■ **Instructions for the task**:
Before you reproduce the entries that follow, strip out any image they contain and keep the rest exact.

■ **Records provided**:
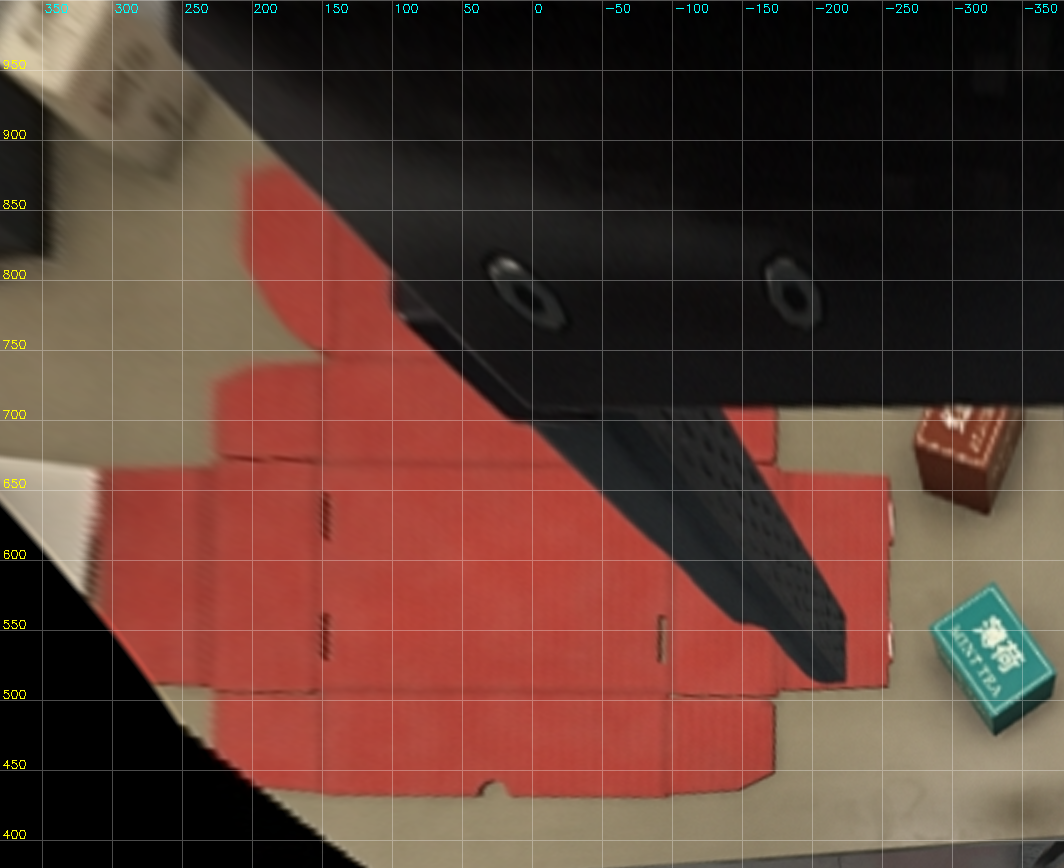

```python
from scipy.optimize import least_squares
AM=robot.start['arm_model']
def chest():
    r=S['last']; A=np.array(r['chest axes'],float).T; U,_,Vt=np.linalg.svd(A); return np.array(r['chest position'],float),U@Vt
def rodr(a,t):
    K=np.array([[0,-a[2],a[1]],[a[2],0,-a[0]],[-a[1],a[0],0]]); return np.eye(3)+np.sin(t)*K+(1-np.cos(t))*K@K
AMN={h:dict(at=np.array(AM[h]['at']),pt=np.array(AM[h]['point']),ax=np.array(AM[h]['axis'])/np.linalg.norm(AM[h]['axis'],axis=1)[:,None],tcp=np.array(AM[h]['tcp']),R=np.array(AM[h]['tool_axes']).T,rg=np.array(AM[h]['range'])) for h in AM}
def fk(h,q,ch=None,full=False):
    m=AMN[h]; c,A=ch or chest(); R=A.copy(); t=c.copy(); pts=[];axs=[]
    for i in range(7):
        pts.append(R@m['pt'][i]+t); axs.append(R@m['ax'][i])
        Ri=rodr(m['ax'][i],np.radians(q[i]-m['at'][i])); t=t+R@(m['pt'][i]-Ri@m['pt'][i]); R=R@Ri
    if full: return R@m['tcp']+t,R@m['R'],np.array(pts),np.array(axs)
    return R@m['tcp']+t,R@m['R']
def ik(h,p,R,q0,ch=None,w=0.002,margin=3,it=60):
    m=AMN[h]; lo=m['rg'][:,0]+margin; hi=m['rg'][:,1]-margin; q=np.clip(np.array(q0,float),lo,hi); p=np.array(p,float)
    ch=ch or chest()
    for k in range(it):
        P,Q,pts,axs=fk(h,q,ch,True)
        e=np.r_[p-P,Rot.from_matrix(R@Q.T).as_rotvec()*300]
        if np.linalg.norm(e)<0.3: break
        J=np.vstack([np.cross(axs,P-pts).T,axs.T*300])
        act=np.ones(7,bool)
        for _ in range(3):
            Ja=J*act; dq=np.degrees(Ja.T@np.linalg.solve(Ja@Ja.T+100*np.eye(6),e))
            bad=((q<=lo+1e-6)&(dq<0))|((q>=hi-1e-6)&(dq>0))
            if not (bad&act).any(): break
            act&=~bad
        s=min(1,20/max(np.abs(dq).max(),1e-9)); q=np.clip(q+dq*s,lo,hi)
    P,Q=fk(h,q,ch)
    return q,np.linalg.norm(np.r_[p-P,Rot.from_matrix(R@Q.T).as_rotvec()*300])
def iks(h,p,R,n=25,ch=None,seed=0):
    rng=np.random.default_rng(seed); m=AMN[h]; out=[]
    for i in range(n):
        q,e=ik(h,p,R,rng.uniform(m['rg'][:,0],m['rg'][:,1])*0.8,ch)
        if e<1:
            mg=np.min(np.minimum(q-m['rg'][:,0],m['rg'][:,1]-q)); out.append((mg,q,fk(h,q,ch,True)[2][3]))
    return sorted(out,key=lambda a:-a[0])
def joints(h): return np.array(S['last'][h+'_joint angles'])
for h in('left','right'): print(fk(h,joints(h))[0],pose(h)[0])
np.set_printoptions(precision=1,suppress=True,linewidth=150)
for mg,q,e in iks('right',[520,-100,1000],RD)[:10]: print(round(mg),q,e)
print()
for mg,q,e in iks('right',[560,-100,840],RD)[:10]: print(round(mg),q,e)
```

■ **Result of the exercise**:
```python
from scipy.optimize import least_squares
AM=robot.start['arm_model']
def chest():
    r=S['last']; A=np.array(r['chest axes'],float).T; U,_,Vt=np.linalg.svd(A); return np.array(r['chest position'],float),U@Vt
def rodr(a,t):
    K=np.array([[0,-a[2],a[1]],[a[2],0,-a[0]],[-a[1],a[0],0]]); return np.eye(3)+np.sin(t)*K+(1-np.cos(t))*K@K
AMN={h:dict(at=np.array(AM[h]['at']),pt=np.array(AM[h]['point']),ax=np.array(AM[h]['axis'])/np.linalg.norm(AM[h]['axis'],axis=1)[:,None],tcp=np.array(AM[h]['tcp']),R=np.array(AM[h]['tool_axes']).T,rg=np.array(AM[h]['range'])) for h in AM}
def fk(h,q,ch=None,full=False):
    m=AMN[h]; c,A=ch or chest(); R=A.copy(); t=c.copy(); pts=[];axs=[]
    for i in range(7):
        pts.append(R@m['pt'][i]+t); axs.append(R@m['ax'][i])
        Ri=rodr(m['ax'][i],np.radians(q[i]-m['at'][i])); t=t+R@(m['pt'][i]-Ri@m['pt'][i]); R=R@Ri
    if full: return R@m['tcp']+t,R@m['R'],np.array(pts),np.array(axs)
    return R@m['tcp']+t,R@m['R']
def ik(h,p,R,q0,ch=None,w=0.002,margin=3,it=60):
    m=AMN[h]; lo=m['rg'][:,0]+margin; hi=m['rg'][:,1]-margin; q=np.clip(np.array(q0,float),lo,hi); p=np.array(p,float)
    ch=ch or chest()
    for k in range(it):
        P,Q,pts,axs=fk(h,q,ch,True)
        e=np.r_[p-P,Rot.from_matrix(R@Q.T).as_rotvec()*300]
        if np.linalg.norm(e)<0.3: break
        J=np.vstack([np.cross(axs,P-pts).T,axs.T*300])
        act=np.ones(7,bool)
        for _ in range(3):
            Ja=J*act; dq=np.degrees(Ja.T@np.linalg.solve(Ja@Ja.T+100*np.eye(6),e))
            bad=((q<=lo+1e-6)&(dq<0))|((q>=hi-1e-6)&(dq>0))
            if not (bad&act).any(): break
            act&=~bad
        s=min(1,20/max(np.abs(dq).max(),1e-9)); q=np.clip(q+dq*s,lo,hi)
    P,Q=fk(h,q,ch)
    return q,np.linalg.norm(np.r_[p-P,Rot.from_matrix(R@Q.T).as_rotvec()*300])
def iks(h,p,R,n=25,ch=None,seed=0):
    rng=np.random.default_rng(seed); m=AMN[h]; out=[]
    for i in range(n):
        q,e=ik(h,p,R,rng.uniform(m['rg'][:,0],m['rg'][:,1])*0.8,ch)
        if e<1:
            mg=np.min(np.minimum(q-m['rg'][:,0],m['rg'][:,1]-q)); out.append((mg,q,fk(h,q,ch,True)[2][3]))
    return sorted(out,key=lambda a:-a[0])
def joints(h): return np.array(S['last'][h+'_joint angles'])
for h in('left','right'): print(fk(h,joints(h))[0],pose(h)[0])
np.set_printoptions(precision=1,suppress=True,linewidth=150)
for mg,q,e in iks('right',[520,-100,1000],RD)[:10]: print(round(mg),q,e)
print()
for mg,q,e in iks('right',[560,-100,840],RD)[:10]: print(round(mg),q,e)
```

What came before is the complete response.